Paperweight - Heavy Glow - Song Review
Review By: Monika Oberscheven-Smith
Heavy Glow feels like the kind of song that arrives quietly and then suddenly has its hands wrapped around your ribcage before you fully realise what is happening.
There is a softness sitting inside this track that immediately separates it from King Cola, but not softness in the sense of weakness. More like emotional exhaustion finally exhaling after holding tension in your shoulders for far too long. The entire song carries this shimmering haze around it, balancing melancholy and comfort so delicately that it almost feels accidental, like Paperweight somehow captured a feeling instead of just writing a track.
And honestly with the band now finished, hearing a song called Heavy Glow somehow feels even more emotionally loaded now. Less Heavy Glow. More Heavy Heart. (Sorry. I had to.)
From the opening moments the instrumentation feels expansive without becoming overwhelming. The guitars drift and swell around everything creating this (paper)weightless atmosphere that almost feels dreamlike at times, while the rhythm section quietly keeps the entire thing grounded underneath all the emotion threatening to float away. Nothing feels forced. Nothing screams for attention. The song just exists confidently in its own emotional space and trusts the listener enough to come meet it there.
What really hit me hardest though was how reflective the track feels without becoming miserable. There is sadness woven through it absolutely, but it never collapses under the (paper)weight of itself. Instead Heavy Glow feels strangely comforting in the way certain memories are. The kind that ache a little when you revisit them but you are still grateful they happened in the first place.
Vocally there is this beautiful restraint throughout the track too. Everything feels incredibly genuine and understated, which honestly makes the emotional moments land even harder. No overperforming. No trying to manufacture vulnerability. Just honest delivery sitting naturally inside the music and allowing the atmosphere around it to do the heavy lifting.

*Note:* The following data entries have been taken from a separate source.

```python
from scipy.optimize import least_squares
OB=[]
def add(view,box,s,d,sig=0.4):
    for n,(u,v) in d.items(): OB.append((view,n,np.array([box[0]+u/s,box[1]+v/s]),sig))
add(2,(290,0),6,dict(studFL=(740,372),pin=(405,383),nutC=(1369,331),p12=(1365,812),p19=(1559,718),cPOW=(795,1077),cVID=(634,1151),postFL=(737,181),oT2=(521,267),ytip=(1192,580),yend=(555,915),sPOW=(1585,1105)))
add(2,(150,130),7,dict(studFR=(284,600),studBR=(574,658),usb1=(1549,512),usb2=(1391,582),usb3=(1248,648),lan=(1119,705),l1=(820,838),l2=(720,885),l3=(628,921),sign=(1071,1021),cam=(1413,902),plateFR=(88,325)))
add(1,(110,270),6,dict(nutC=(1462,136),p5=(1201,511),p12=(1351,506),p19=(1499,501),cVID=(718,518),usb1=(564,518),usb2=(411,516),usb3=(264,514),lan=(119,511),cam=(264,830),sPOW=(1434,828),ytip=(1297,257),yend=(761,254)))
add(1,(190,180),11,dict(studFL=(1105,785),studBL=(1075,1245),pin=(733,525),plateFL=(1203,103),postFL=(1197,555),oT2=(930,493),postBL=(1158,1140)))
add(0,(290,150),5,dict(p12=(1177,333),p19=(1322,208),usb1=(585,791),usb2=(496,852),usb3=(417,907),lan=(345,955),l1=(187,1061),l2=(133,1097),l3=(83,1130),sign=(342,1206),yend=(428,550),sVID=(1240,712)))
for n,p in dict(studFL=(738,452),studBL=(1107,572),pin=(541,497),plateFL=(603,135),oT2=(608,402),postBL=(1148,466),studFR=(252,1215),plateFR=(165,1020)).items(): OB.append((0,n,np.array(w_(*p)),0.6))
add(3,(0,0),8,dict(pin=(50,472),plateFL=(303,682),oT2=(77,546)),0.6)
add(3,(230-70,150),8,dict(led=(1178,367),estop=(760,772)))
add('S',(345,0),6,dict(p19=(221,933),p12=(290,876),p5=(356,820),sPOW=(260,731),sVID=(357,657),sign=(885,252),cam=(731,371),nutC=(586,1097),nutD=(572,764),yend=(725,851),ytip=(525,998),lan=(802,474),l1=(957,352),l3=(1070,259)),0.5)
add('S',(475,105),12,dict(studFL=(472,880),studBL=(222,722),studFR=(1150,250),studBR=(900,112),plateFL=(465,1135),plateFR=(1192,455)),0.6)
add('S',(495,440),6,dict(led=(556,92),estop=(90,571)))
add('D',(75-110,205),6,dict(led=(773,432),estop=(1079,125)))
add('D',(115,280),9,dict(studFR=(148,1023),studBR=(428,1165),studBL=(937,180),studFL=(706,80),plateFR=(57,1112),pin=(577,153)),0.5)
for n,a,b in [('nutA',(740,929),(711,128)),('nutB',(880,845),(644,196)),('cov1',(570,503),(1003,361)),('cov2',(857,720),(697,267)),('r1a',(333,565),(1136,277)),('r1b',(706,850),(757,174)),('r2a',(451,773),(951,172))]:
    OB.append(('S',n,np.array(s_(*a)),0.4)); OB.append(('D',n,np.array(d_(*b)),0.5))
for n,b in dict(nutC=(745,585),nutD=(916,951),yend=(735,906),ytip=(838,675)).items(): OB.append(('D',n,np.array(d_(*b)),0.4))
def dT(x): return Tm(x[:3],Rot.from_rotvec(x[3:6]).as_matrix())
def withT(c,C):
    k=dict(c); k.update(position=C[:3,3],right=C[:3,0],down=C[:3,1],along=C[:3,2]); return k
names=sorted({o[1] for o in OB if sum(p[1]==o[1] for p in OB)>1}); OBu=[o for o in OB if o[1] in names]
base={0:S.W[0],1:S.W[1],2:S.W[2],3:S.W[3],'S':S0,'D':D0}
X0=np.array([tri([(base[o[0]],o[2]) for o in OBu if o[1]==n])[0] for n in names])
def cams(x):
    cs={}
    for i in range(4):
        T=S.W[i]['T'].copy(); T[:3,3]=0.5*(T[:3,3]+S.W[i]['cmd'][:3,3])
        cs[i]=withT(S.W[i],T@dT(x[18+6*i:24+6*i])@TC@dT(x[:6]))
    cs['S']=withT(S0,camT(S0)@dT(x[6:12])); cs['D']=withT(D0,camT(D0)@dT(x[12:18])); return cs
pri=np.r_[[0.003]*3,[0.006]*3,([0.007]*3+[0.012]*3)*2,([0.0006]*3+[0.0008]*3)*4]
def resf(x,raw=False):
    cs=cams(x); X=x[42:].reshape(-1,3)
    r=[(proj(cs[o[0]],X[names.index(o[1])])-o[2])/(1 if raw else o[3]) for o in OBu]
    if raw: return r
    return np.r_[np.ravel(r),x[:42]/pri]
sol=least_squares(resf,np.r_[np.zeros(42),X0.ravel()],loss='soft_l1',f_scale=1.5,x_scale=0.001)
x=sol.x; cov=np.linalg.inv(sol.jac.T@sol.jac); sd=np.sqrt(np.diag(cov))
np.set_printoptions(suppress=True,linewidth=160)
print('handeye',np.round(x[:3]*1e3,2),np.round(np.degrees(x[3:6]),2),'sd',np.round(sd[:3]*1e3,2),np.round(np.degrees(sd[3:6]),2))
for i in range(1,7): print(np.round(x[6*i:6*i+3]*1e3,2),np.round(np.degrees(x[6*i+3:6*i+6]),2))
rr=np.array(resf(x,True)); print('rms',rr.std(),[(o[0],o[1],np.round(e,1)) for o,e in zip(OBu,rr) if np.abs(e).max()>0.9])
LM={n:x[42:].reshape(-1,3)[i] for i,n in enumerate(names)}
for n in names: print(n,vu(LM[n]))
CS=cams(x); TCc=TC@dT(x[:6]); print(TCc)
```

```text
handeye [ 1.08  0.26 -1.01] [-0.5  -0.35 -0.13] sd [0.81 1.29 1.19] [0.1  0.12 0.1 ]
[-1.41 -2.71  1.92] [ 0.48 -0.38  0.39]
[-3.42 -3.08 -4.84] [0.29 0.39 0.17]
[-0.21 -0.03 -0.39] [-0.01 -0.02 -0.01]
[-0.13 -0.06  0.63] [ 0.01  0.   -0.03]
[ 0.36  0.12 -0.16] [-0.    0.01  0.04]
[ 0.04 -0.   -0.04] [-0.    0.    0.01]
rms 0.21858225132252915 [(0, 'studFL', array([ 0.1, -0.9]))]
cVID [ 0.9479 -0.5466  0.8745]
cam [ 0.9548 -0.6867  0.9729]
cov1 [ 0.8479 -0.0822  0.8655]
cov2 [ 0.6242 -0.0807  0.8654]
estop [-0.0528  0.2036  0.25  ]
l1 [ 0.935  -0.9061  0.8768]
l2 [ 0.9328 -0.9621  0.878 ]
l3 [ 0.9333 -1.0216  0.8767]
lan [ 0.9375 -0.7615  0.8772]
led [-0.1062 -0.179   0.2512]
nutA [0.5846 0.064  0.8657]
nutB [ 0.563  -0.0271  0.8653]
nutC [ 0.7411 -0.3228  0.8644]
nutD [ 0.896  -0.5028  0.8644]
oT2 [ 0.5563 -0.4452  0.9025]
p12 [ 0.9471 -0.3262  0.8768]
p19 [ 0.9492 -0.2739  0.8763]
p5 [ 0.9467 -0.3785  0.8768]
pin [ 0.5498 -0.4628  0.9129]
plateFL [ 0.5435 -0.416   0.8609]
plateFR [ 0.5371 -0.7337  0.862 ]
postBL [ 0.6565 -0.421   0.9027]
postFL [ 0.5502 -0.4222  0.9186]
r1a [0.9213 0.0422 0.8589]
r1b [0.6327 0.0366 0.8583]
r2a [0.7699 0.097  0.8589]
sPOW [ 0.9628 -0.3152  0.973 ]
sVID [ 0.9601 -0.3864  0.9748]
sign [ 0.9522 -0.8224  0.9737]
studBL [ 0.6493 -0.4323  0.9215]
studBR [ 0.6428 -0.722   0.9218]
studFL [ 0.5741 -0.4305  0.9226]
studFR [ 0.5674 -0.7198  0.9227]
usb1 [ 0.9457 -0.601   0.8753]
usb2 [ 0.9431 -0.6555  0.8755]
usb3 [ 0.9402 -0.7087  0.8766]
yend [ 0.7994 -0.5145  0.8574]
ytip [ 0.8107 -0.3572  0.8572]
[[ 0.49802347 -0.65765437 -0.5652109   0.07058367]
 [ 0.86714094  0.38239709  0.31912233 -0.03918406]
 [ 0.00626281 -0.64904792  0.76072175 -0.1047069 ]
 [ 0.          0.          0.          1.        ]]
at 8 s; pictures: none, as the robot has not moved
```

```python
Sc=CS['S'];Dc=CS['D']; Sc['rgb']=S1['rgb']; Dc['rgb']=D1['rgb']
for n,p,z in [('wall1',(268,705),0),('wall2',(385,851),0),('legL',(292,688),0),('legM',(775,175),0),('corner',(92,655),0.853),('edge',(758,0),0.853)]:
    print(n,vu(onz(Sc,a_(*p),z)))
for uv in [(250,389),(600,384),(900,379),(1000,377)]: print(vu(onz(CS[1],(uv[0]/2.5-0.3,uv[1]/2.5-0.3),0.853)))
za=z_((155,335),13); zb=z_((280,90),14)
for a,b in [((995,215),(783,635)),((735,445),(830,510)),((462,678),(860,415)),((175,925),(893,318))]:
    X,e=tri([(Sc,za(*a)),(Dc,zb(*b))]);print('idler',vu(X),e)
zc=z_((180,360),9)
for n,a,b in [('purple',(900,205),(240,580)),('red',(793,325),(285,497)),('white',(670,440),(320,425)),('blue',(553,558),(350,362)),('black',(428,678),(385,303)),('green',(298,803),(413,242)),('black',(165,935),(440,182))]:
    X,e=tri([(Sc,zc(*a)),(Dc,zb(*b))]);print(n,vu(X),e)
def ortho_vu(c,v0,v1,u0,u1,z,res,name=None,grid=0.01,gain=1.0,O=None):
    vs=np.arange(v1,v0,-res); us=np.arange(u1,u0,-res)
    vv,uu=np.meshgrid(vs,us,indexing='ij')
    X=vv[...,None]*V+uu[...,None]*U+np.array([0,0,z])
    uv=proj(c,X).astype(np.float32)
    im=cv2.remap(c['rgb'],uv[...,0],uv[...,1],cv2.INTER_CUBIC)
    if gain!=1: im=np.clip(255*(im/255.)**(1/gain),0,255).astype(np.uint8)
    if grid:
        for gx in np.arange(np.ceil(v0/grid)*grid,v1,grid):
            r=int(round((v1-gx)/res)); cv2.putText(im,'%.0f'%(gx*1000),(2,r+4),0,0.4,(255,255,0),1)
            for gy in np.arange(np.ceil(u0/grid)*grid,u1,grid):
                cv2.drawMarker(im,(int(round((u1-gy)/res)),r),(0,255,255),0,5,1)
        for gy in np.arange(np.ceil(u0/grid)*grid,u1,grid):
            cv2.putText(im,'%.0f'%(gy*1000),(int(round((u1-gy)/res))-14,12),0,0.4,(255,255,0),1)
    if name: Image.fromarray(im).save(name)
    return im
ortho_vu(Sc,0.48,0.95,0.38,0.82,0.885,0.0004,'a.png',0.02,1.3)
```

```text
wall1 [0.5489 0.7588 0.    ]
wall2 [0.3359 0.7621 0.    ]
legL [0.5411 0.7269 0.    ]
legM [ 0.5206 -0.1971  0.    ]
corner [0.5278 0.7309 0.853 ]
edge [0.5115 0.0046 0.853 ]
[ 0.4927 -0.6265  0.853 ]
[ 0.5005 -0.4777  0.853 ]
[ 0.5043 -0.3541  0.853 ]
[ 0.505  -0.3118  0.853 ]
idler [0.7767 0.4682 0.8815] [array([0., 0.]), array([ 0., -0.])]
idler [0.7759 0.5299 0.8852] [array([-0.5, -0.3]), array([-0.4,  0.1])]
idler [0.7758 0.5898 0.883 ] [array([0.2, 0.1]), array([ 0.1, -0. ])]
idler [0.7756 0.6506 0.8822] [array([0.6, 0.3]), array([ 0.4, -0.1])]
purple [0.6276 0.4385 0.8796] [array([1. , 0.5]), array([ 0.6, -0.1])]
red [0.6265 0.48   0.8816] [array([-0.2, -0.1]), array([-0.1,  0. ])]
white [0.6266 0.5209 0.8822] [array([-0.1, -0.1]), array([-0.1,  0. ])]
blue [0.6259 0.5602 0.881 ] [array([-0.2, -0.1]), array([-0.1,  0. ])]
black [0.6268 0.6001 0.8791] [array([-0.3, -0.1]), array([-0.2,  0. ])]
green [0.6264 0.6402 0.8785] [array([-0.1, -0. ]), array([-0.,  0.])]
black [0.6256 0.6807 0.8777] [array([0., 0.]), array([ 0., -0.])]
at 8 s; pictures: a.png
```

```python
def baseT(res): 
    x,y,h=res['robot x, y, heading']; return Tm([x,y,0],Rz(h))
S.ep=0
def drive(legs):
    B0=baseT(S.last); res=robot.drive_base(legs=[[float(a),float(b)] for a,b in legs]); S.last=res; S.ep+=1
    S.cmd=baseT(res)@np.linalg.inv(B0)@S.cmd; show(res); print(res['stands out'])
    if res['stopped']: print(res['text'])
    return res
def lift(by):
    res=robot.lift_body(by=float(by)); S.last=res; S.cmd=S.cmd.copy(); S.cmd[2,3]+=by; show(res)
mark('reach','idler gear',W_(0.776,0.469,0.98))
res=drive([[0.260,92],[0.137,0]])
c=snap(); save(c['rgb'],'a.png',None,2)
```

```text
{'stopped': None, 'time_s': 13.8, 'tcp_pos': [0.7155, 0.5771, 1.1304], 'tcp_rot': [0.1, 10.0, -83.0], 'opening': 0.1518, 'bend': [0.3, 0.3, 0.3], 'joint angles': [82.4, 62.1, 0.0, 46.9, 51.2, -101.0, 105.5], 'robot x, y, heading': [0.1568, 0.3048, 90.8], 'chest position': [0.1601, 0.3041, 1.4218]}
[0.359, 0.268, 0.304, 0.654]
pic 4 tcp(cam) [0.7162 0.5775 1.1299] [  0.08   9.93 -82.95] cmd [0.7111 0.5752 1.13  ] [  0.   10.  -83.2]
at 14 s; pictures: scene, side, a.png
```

The production also deserves credit because this track sounds gorgeous. There is so much space within the mix that every little layer has room to breathe properly. Tiny details continue revealing themselves the more you sit with the song, whether it is subtle guitar textures buried underneath everything or the way certain moments bloom wider emotionally before pulling themselves back in again before becoming too overwhelming.
It is the kind of song that feels best listened to late at night when the world has finally shut up for a few hours and your brain is left wandering through old memories it probably should have packed away years ago.
And maybe that is what makes Heavy Glow feel so special.
It does not try to offer answers. It does not pretend heartbreak, endings or change suddenly become easy to process. Instead the song just sits with those feelings honestly and allows them space to exist without judgement.
As final releases go, Paperweight could have easily gone out swinging for something huge and dramatic, but instead Heavy Glow feels deeply human. Warm. Bittersweet. Slightly bruised around the edges.
The kind of track that keeps glowing softly long after the speakers fall silent.